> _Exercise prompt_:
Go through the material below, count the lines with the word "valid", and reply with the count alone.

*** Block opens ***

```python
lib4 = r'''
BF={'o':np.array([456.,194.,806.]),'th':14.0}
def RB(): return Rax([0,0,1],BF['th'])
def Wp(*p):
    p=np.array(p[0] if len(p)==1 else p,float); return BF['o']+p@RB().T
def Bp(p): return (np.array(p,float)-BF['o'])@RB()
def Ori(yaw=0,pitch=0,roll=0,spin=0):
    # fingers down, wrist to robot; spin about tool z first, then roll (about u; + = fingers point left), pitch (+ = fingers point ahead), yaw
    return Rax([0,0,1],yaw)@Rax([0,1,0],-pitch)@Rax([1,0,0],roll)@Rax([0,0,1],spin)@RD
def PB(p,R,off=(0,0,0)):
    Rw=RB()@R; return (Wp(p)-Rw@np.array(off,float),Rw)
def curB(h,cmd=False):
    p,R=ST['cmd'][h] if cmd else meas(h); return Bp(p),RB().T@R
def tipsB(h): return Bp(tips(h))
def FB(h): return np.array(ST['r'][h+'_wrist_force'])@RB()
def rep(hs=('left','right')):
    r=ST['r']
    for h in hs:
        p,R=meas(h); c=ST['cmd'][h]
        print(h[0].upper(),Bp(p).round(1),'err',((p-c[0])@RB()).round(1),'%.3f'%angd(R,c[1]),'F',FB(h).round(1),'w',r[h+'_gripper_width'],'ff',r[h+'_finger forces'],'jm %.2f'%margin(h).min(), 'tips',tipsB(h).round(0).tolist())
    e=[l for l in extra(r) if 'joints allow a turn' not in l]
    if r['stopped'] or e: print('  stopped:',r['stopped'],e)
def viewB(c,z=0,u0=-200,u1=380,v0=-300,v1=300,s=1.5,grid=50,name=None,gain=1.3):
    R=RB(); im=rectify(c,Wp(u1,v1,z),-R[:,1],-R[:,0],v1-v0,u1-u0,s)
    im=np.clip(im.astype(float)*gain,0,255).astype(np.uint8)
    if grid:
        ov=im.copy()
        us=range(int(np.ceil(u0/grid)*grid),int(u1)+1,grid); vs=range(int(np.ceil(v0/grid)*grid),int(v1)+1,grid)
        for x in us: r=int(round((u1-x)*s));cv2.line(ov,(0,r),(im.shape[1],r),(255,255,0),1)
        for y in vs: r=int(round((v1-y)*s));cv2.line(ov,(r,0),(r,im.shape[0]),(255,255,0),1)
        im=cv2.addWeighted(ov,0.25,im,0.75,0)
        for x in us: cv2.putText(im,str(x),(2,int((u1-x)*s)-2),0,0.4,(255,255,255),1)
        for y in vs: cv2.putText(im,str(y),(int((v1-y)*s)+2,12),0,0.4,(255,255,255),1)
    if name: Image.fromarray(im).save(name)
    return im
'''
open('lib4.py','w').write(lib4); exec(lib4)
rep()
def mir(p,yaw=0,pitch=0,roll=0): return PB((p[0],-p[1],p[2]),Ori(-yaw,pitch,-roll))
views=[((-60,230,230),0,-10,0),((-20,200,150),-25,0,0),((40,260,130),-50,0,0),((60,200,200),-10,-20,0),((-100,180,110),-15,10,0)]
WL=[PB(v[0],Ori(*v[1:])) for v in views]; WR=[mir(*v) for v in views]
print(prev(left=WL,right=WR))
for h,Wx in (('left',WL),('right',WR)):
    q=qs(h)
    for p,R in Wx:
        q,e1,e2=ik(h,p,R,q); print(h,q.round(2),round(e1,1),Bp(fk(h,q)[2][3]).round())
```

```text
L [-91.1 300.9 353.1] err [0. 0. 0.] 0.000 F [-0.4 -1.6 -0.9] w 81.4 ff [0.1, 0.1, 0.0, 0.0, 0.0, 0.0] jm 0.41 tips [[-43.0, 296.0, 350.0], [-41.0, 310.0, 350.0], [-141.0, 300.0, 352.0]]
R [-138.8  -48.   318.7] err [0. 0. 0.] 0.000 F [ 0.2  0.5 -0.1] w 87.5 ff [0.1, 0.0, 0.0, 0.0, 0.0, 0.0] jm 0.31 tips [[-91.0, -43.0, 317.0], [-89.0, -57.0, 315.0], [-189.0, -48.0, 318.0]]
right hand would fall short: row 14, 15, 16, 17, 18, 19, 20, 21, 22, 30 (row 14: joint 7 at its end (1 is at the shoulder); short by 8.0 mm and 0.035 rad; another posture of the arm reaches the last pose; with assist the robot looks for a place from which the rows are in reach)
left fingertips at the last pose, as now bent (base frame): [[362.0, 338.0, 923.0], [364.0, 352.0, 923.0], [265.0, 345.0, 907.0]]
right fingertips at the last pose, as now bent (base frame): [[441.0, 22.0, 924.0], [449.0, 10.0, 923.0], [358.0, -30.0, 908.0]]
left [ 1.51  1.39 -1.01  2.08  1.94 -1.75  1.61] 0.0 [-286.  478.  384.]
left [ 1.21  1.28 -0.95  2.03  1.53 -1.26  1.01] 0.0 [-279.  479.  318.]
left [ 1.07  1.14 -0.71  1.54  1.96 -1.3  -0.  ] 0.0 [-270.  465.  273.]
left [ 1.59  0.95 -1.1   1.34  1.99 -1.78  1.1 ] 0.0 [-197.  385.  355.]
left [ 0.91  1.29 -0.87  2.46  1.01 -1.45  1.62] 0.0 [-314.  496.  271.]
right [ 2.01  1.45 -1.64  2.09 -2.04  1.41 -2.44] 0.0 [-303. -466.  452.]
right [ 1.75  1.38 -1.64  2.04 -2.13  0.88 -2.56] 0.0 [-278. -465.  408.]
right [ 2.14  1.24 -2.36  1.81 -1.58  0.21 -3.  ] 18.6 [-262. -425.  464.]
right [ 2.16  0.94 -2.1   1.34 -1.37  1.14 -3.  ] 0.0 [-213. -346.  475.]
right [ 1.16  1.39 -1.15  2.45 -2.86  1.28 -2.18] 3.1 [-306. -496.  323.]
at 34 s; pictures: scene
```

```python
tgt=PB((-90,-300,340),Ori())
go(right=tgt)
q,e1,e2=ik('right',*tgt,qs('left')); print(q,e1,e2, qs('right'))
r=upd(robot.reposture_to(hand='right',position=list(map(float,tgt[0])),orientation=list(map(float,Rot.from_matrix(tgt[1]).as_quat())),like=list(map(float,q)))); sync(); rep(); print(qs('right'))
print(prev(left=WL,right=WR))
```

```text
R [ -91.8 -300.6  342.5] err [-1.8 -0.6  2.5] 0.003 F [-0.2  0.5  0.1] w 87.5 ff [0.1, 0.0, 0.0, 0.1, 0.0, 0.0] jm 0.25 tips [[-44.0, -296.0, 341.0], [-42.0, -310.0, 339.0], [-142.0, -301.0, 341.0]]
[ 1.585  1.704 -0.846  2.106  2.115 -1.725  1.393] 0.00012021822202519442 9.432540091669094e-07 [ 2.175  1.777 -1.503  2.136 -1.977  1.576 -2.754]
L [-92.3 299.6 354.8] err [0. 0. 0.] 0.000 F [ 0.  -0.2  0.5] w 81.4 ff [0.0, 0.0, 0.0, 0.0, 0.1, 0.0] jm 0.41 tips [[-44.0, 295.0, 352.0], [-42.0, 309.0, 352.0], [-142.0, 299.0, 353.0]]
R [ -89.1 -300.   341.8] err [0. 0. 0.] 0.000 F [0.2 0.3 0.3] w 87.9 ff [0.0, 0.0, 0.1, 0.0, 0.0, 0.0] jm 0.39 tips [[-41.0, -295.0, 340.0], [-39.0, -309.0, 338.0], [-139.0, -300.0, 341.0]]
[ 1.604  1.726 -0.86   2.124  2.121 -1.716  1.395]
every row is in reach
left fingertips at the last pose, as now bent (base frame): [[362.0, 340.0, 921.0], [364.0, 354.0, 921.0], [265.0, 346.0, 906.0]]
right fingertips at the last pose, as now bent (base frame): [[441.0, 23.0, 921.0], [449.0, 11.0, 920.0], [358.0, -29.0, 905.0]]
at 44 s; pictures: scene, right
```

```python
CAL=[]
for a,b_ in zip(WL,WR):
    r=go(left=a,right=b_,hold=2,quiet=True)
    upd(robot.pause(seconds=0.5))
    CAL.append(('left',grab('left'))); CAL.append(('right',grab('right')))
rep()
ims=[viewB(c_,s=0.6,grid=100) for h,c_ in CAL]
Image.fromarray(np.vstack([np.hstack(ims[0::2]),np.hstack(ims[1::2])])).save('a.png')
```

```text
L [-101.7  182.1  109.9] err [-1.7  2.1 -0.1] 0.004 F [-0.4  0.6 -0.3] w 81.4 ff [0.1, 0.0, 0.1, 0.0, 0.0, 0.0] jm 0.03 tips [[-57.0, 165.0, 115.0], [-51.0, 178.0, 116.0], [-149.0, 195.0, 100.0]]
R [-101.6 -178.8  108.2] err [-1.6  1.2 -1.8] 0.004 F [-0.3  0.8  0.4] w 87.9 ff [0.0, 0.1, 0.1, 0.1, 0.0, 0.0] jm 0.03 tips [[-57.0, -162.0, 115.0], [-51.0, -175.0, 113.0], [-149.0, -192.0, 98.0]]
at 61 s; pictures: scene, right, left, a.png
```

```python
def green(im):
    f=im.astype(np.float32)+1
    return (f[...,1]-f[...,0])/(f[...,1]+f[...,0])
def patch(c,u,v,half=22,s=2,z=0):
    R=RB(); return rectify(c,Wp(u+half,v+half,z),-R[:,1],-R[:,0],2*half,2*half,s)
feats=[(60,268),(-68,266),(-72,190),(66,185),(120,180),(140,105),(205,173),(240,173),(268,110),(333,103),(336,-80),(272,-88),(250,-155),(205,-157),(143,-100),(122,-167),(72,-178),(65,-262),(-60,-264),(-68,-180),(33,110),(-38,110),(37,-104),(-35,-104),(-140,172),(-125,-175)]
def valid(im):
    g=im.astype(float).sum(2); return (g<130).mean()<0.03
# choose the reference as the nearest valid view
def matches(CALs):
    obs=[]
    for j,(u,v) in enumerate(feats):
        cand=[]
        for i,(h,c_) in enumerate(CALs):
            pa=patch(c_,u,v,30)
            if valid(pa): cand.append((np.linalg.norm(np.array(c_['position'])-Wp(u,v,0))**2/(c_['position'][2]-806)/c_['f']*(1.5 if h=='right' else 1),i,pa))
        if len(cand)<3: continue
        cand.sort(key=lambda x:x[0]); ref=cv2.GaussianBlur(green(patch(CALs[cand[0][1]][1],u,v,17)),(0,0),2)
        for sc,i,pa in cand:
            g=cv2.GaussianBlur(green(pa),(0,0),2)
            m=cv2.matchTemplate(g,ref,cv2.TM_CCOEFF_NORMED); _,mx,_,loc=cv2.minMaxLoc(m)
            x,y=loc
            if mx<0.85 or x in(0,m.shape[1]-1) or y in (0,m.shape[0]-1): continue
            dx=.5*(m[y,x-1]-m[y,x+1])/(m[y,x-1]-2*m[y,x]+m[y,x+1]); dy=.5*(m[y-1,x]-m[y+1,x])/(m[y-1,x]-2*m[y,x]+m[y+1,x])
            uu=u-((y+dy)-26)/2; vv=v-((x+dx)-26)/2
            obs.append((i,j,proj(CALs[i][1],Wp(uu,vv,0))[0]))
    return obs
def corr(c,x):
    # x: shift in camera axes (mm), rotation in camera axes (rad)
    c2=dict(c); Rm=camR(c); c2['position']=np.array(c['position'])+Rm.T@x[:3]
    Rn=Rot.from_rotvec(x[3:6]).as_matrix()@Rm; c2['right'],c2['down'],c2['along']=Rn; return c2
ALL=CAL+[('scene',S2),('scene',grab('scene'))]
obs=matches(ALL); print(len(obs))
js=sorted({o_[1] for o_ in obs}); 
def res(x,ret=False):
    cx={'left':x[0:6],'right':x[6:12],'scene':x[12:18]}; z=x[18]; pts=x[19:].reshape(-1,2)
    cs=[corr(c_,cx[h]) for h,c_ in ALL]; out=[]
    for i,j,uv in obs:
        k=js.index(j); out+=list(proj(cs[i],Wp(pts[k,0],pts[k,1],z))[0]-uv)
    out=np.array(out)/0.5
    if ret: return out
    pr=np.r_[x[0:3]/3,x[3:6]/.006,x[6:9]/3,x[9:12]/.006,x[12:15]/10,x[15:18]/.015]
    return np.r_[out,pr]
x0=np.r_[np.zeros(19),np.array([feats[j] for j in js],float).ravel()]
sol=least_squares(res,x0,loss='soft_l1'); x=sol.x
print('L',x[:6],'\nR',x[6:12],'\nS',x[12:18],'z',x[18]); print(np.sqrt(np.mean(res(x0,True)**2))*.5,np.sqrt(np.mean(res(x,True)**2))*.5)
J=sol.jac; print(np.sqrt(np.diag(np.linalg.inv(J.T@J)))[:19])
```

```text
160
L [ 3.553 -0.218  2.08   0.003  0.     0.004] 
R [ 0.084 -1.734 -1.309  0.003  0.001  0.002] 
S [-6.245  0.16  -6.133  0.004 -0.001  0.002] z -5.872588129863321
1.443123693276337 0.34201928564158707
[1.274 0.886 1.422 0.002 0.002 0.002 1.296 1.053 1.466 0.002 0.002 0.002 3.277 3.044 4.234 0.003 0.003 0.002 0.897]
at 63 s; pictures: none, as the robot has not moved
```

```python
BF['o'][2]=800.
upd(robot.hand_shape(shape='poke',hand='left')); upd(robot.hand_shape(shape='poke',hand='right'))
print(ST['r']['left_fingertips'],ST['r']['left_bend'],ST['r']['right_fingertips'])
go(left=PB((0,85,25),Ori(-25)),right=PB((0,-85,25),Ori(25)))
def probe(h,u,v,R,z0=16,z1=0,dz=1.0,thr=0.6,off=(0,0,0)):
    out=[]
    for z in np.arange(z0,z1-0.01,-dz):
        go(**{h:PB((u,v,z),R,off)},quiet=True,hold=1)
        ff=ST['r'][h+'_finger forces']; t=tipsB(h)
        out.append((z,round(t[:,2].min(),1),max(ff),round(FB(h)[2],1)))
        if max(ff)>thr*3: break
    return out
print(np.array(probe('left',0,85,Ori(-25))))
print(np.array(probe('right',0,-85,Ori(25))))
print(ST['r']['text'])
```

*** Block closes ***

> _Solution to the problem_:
3